A relevância atribuída no espaço mediático aos que se têm dedicado a combater Isabel Jonet e as interpretações das suas palavras, é bem sintomático do clima de “guerrilha ideológica” que tomou conta da cobertura mediática do debate político em Portugal.
Na verdade, vê-se pouca gente interessa a na discussão do conteúdo dessas declarações, o que suscita o nível de “reacção” às mesmas é o seu significado político, designadamente, a circunstância de tais opiniões suportarem uma das linhas mestras do discurso do Governo – o célebre “gastamos, durante anos, acima das nossas possibilidades”.
Vejamos, independentemente das convicções e interpretações pessoais relativamente ao pensamento e às palavras de Isabel Jonet, se abandonarmos esse terreno subjectivo e questionarmos:
- Portugal está melhor ou pior, em virtude das suas acções?

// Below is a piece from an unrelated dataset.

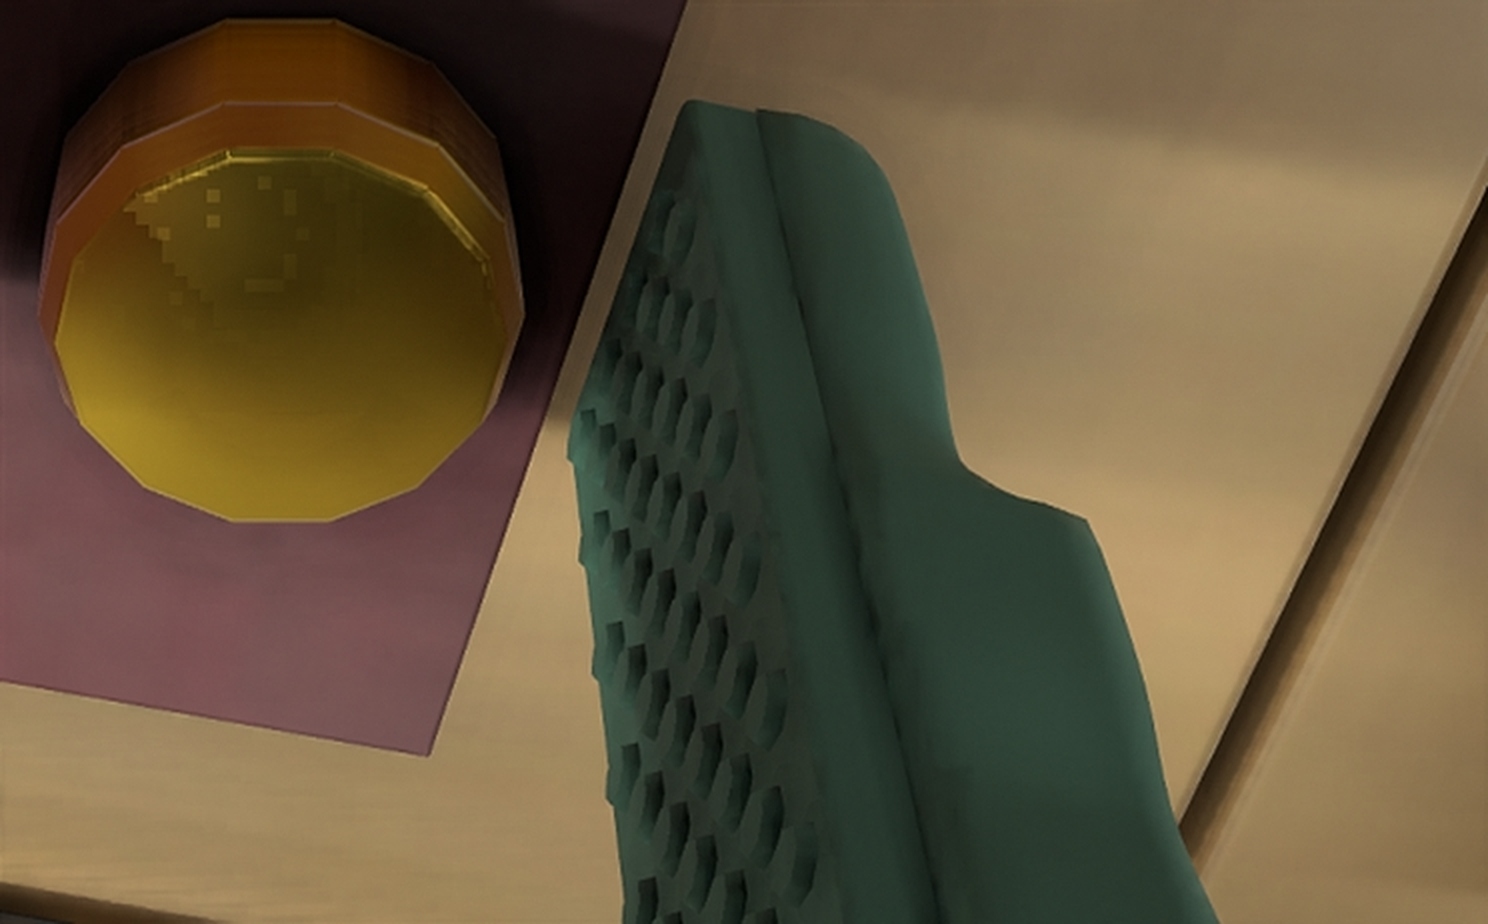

- Se I. Jonet não tem responsabilidade no estado de calamidade a que o País chegou, faz sentido dedicar tanto escrutínio e tanta energia na fiscalização da sua conduta, em detrimento daqueles que, objectivamente, conduziram o país à atual crise?
- E, finalmente, atendendo aos problemas existentes no País, que vantagens para a sociedade portuguesa advirão da depreciação da sua imagem perante a opinião pública? E desvantagens?
Não é preciso pensar como Isabel Jonet para reconhecer que esta personalidade está “do lado da solução”, e não, “do lado do problema”. Como é possível, com tanta espécie de vilão neste cantinho que é Portugal, ser esta personalidade a suscitar tantos anticorpos, indignação e comentários insultuosos até?!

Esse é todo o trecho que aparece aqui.